Department of Dermatology, University of Rome Tor Vergata, Rome, Italy.
Dermatology. 2011;222(3):250-5. doi: 10.1159/000326111. Epub 2011 Apr 13.
In February 19, 2009, the European Medicines Agency (EMA) had recommended the suspension of the marketing authorization for efalizumab after the occurrence of cases of progressive multifocal leukoencephalopathy.
To explore the efficacy of alternative therapies for psoriasis and the health status of patients who discontinued efalizumab.

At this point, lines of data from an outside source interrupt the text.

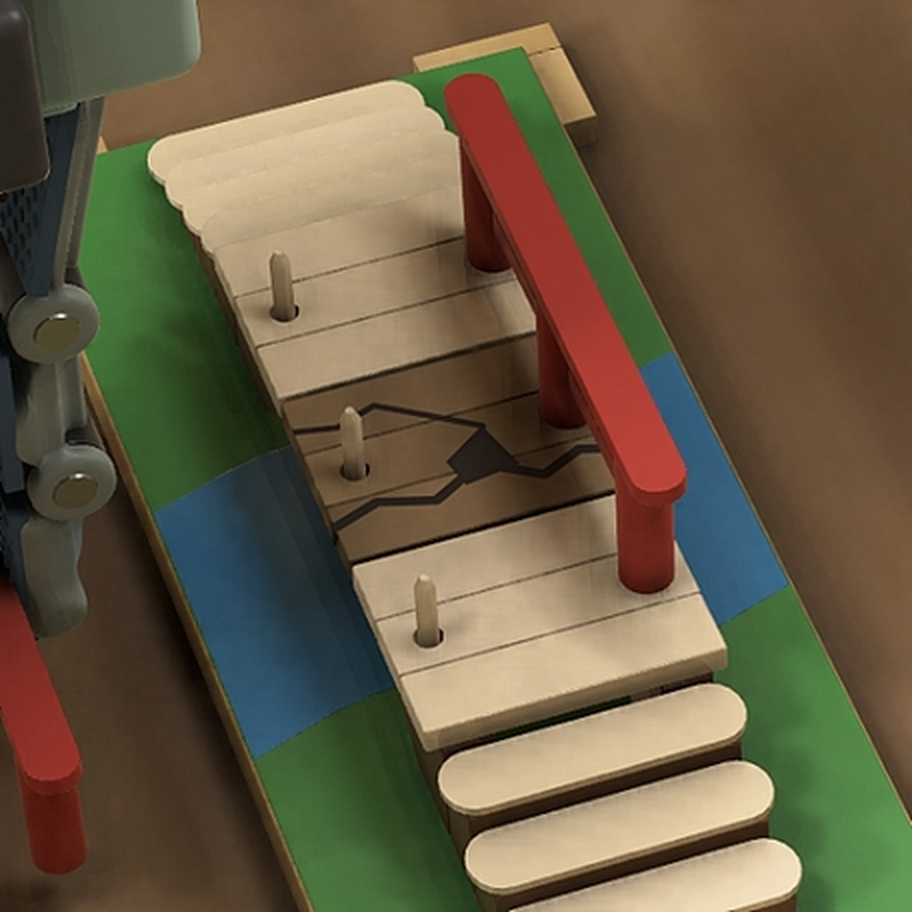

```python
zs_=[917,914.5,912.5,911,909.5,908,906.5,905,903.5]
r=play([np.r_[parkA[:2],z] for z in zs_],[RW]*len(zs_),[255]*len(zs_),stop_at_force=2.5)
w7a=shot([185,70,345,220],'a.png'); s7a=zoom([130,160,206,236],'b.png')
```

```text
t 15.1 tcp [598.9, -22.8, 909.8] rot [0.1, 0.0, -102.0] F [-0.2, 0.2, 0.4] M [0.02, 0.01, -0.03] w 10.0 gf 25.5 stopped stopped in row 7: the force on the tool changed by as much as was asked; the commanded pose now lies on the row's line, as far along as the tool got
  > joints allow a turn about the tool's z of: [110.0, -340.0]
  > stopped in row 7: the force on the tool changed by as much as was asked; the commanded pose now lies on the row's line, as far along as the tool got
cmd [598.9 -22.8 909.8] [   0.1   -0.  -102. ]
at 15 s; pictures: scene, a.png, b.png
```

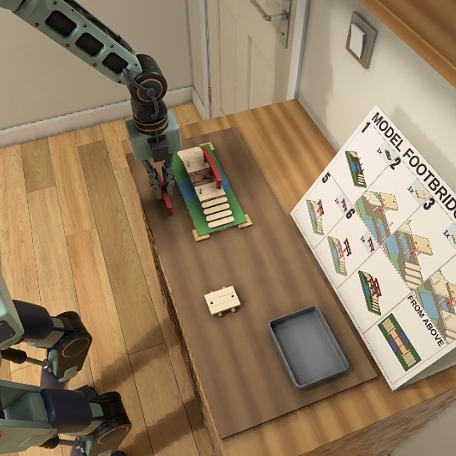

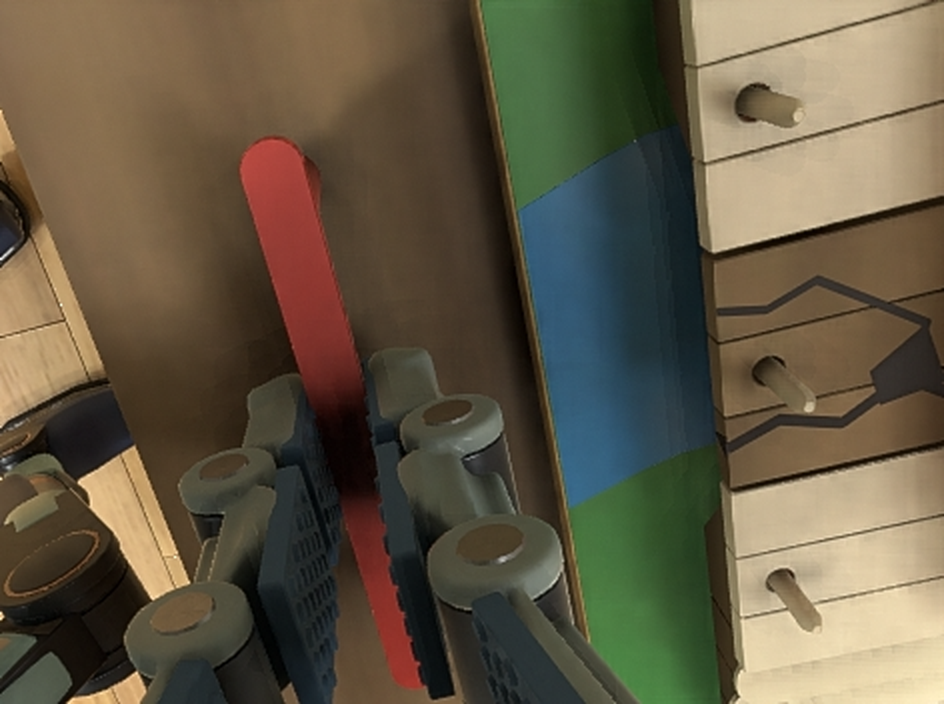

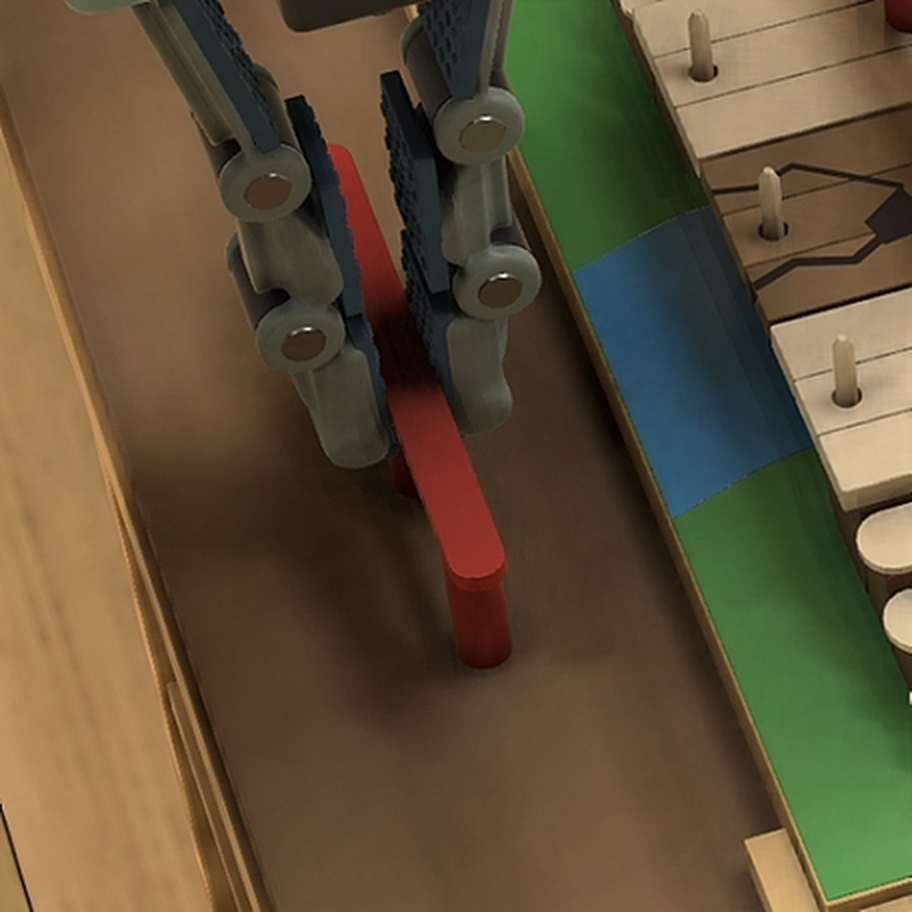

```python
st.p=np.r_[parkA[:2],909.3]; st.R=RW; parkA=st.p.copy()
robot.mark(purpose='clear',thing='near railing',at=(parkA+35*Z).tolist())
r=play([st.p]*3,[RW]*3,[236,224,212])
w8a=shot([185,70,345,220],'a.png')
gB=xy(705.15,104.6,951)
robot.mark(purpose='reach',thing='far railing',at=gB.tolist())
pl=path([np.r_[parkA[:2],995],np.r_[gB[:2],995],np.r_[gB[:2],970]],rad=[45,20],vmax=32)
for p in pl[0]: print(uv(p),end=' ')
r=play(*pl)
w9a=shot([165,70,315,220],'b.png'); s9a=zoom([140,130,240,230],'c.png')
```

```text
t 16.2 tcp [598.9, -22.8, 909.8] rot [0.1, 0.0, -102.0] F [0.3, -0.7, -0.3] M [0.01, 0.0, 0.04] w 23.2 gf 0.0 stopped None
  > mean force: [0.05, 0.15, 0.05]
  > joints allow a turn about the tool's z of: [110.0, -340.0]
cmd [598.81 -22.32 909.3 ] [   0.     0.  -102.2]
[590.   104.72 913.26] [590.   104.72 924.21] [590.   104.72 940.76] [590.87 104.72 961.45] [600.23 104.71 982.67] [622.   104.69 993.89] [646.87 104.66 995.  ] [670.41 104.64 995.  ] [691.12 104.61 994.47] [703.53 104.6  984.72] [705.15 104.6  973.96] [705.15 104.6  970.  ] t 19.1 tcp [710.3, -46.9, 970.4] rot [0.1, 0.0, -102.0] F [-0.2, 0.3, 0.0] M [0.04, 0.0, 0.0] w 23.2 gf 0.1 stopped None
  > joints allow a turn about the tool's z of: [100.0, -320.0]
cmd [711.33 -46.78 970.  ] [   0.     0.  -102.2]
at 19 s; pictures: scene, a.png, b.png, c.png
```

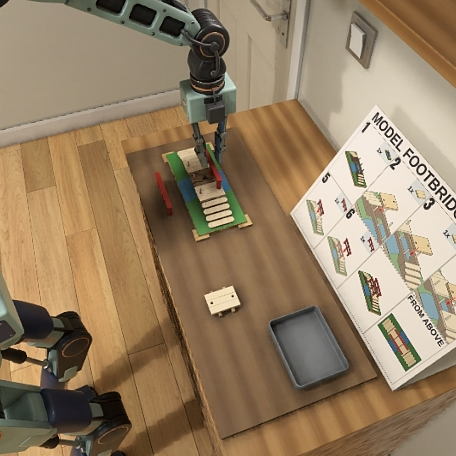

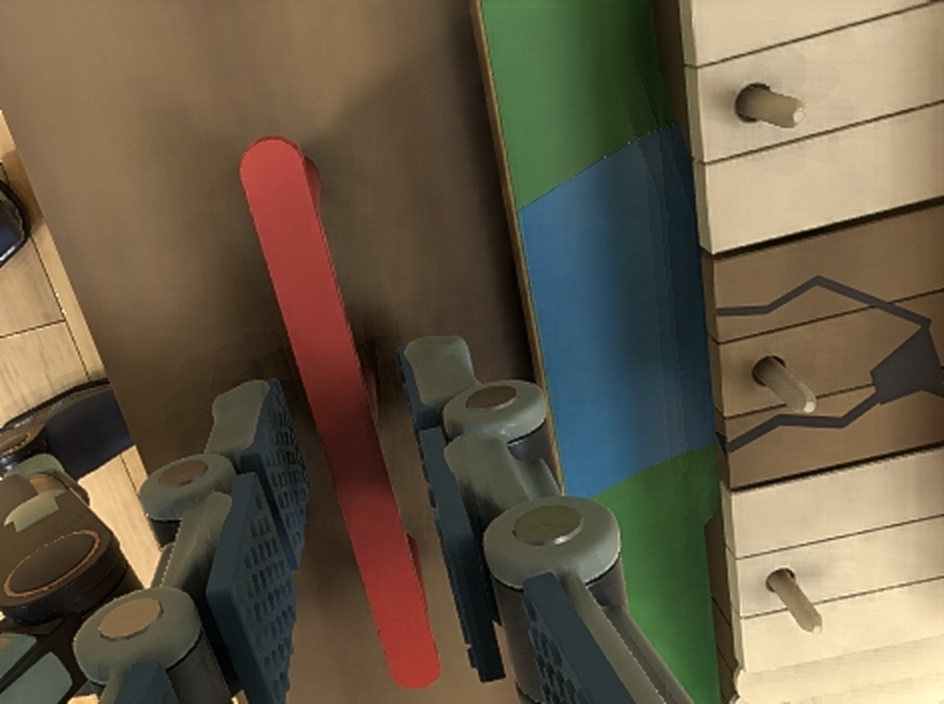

An observational study was performed on 101 patients. After the EMA communication, efalizumab was discontinued in the following 2-3 months. In agreement with the patients, we decided to either prescribe other treatments or none at all.
After 1 year, 11 patients are still not treated, 63 patients are treated with biologics, and 9 patients are treated with systemic conventional therapies.
In order to prevent rebound or relapse, various approaches are available, including cyclosporine, methotrexate and biologic therapies. Interestingly, in 11 out of 31 patients who did not receive any systemic drug, psoriasis is still under control, suggesting a long-term effect of efalizumab.
2009 年 2 月 19 日,欧洲药品管理局(EMA)建议在发生进行性多灶性白质脑病病例后暂停依氟鸟氨酸的营销授权。
探讨银屑病替代疗法的疗效及停用依氟鸟氨酸对患者健康状况的影响。
对 101 例患者进行了一项观察性研究。在 EMA 发布相关信息后,依氟鸟氨酸在接下来的 2-3 个月内被停用。根据患者的意愿,我们决定为其开其他药物或不开药。
1 年后,11 例患者仍未接受治疗,63 例患者接受了生物制剂治疗,9 例患者接受了系统常规治疗。
为了防止反弹或复发,可采用多种方法,包括环孢素、甲氨蝶呤和生物制剂治疗。有趣的是,在 31 例未接受任何系统性药物治疗的患者中,有 11 例银屑病仍得到控制,提示依氟鸟氨酸有长期疗效。